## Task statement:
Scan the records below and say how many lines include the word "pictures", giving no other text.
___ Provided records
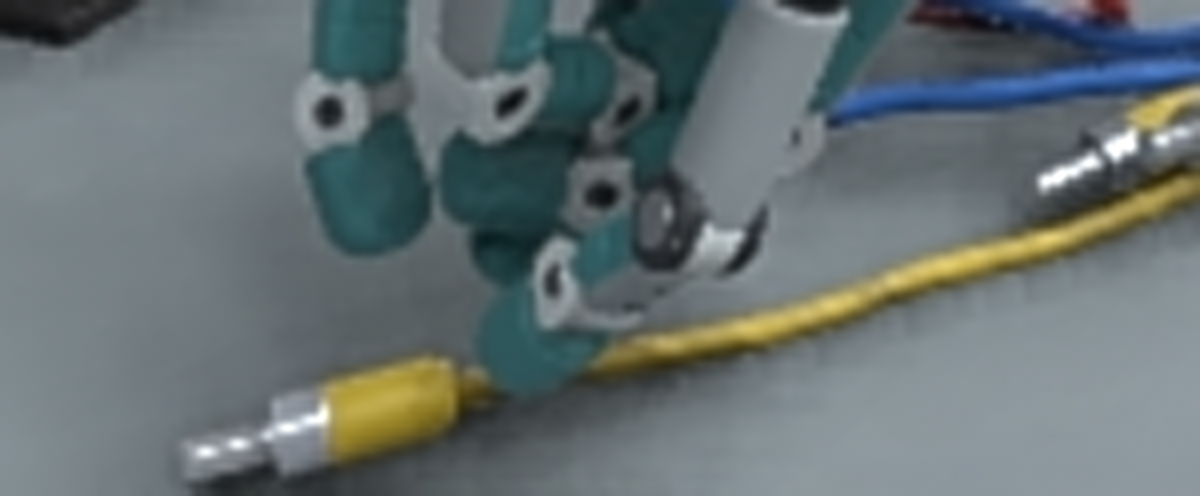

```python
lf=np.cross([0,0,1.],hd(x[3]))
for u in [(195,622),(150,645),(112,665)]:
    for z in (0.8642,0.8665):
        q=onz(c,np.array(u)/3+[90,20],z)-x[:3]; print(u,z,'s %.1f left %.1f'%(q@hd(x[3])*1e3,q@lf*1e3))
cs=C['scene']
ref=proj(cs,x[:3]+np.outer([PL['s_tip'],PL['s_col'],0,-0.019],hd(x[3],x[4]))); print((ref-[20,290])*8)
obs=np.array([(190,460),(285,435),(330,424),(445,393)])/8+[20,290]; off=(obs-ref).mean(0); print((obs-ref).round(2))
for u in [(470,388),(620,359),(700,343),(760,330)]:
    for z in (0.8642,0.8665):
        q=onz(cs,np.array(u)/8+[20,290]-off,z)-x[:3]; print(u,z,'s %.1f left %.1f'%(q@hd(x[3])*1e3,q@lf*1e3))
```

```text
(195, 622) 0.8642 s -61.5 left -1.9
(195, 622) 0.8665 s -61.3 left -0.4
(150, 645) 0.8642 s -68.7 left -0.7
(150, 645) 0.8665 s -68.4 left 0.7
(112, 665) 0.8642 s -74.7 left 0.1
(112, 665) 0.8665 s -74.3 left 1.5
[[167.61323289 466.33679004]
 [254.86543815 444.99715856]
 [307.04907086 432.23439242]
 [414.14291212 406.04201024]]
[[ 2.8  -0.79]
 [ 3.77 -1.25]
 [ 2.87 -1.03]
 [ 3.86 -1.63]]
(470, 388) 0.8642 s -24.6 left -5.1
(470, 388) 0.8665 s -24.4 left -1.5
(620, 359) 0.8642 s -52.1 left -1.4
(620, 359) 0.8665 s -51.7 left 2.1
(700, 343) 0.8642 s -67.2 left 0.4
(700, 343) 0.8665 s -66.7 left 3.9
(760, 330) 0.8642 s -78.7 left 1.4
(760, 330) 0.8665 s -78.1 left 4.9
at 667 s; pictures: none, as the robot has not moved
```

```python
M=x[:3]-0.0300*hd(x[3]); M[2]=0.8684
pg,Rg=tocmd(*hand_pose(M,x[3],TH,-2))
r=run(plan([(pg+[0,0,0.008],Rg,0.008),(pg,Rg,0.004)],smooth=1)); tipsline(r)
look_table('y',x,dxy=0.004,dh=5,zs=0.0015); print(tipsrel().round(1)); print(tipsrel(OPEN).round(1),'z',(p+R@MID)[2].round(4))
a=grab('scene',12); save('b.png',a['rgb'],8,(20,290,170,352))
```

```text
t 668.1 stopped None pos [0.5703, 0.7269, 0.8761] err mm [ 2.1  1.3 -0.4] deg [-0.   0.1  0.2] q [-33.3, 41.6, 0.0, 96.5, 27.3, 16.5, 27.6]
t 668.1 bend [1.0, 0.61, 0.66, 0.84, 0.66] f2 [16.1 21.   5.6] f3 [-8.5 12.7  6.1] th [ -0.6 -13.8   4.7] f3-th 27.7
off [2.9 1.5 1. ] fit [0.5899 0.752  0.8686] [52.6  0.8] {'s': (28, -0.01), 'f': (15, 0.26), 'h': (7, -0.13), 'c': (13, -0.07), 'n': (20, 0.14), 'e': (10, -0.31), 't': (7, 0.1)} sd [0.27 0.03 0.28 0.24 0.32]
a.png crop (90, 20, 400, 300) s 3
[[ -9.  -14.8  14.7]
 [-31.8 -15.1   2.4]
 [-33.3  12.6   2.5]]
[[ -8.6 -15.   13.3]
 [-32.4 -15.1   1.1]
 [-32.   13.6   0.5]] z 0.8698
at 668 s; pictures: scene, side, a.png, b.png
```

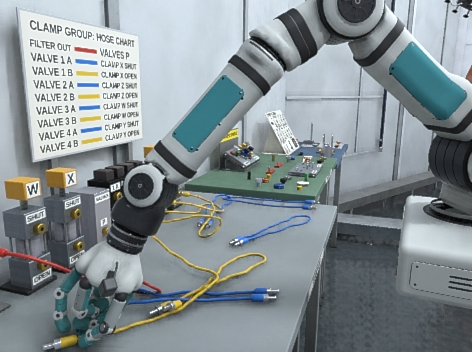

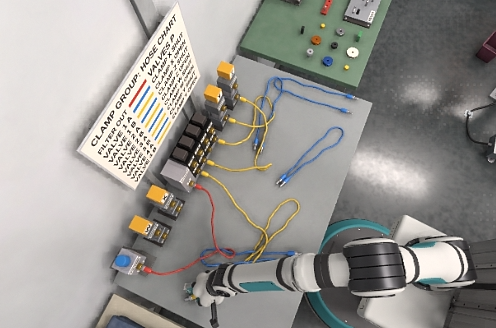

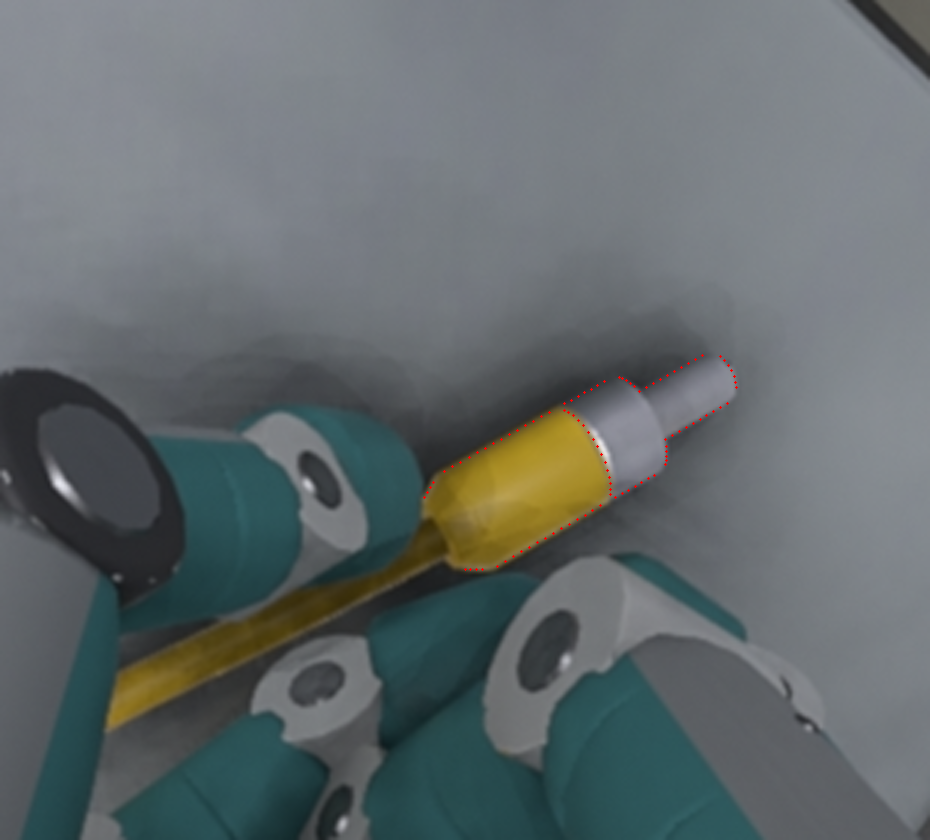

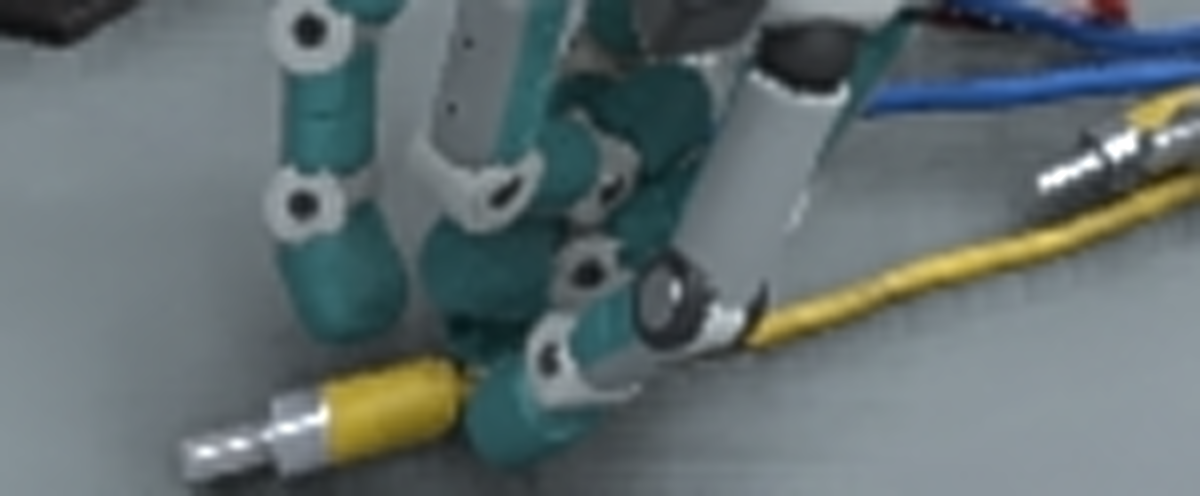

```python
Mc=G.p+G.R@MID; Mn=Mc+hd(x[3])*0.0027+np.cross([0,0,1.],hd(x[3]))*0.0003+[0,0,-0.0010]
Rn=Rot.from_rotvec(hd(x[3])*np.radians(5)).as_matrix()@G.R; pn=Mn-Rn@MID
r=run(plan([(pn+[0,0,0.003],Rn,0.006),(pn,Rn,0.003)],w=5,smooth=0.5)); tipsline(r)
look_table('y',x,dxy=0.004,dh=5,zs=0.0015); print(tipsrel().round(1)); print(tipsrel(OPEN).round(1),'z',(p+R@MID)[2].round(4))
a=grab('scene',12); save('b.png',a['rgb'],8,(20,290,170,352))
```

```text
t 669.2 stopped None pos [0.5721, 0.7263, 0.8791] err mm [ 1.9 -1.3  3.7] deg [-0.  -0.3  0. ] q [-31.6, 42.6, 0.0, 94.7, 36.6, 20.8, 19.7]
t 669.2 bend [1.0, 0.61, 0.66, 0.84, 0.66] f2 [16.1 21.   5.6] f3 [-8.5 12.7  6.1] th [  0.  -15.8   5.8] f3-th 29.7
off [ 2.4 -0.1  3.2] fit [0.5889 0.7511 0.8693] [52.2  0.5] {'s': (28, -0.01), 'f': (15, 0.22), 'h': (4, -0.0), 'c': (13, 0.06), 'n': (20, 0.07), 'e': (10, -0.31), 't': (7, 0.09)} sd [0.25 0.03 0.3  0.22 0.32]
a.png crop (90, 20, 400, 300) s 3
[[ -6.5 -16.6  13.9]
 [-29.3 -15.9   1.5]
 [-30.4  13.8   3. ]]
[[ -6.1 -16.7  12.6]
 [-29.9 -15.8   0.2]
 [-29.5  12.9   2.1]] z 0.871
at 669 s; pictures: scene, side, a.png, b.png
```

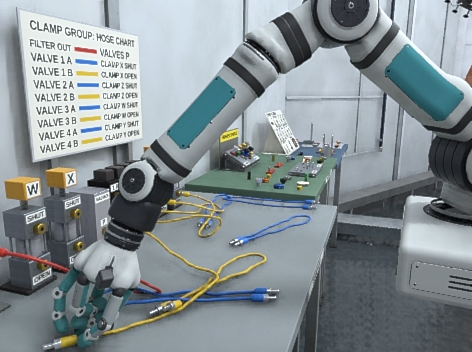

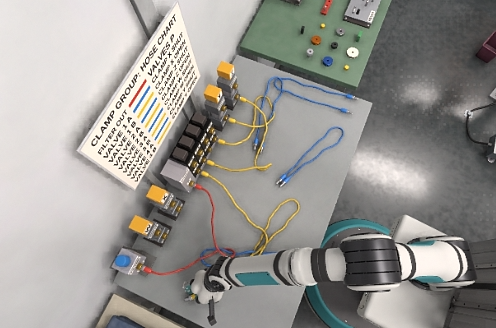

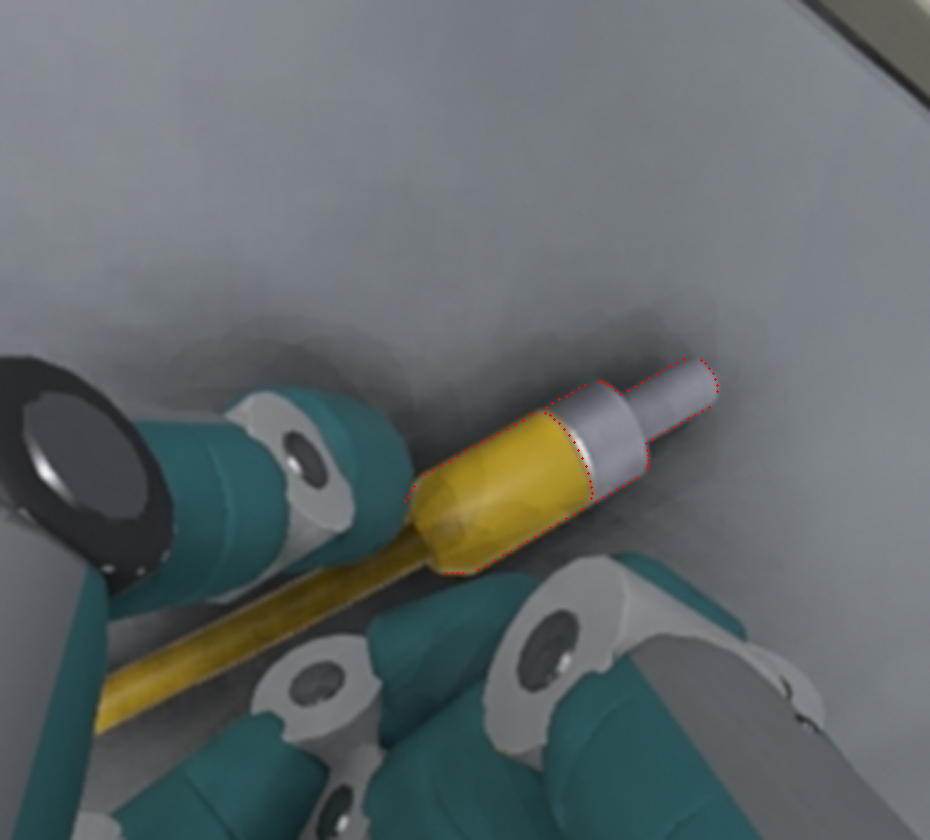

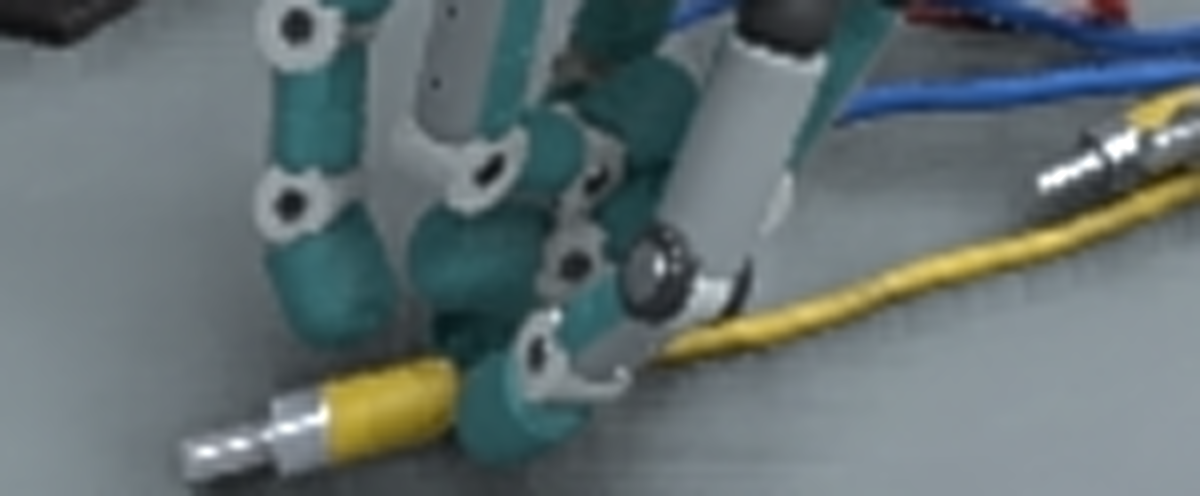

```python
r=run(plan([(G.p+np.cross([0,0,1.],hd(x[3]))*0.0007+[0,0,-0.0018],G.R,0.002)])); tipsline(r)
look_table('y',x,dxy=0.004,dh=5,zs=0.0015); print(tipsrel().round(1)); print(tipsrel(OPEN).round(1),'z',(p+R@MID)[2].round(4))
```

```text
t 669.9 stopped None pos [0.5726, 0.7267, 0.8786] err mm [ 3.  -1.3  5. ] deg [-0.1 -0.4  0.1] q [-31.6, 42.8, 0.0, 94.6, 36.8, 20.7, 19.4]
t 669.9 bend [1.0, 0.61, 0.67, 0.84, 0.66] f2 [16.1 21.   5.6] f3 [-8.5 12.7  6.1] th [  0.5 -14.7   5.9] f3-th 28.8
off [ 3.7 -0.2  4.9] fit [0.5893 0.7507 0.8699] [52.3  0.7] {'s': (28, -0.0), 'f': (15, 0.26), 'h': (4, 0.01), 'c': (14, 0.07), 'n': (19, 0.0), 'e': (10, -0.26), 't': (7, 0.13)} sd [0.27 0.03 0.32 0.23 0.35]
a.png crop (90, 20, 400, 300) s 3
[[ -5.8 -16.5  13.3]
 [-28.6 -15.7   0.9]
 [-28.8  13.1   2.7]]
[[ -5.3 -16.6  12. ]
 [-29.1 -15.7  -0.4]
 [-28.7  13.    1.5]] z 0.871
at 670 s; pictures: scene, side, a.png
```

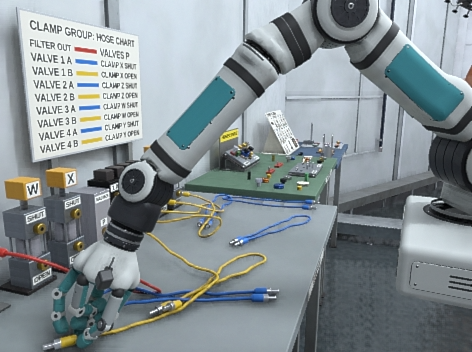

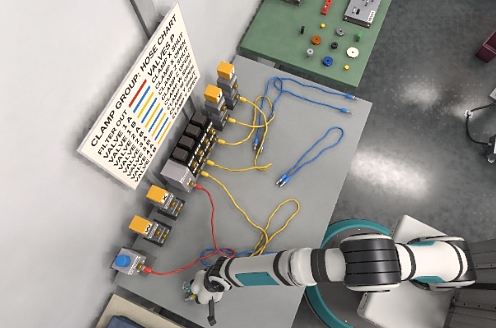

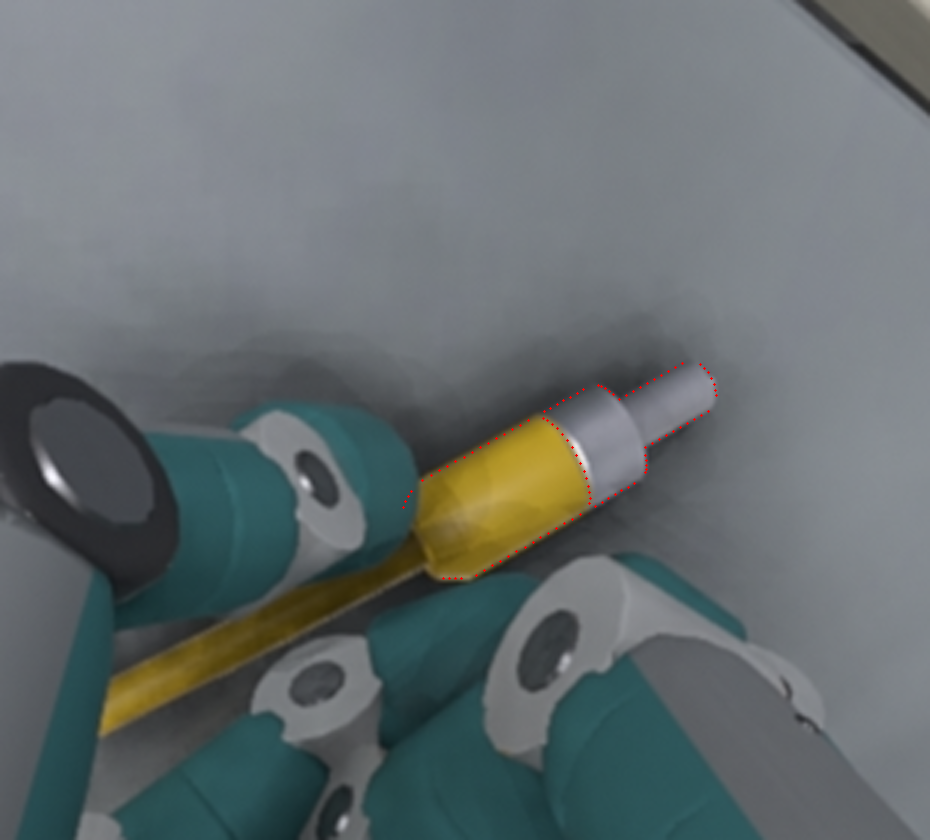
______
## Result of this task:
4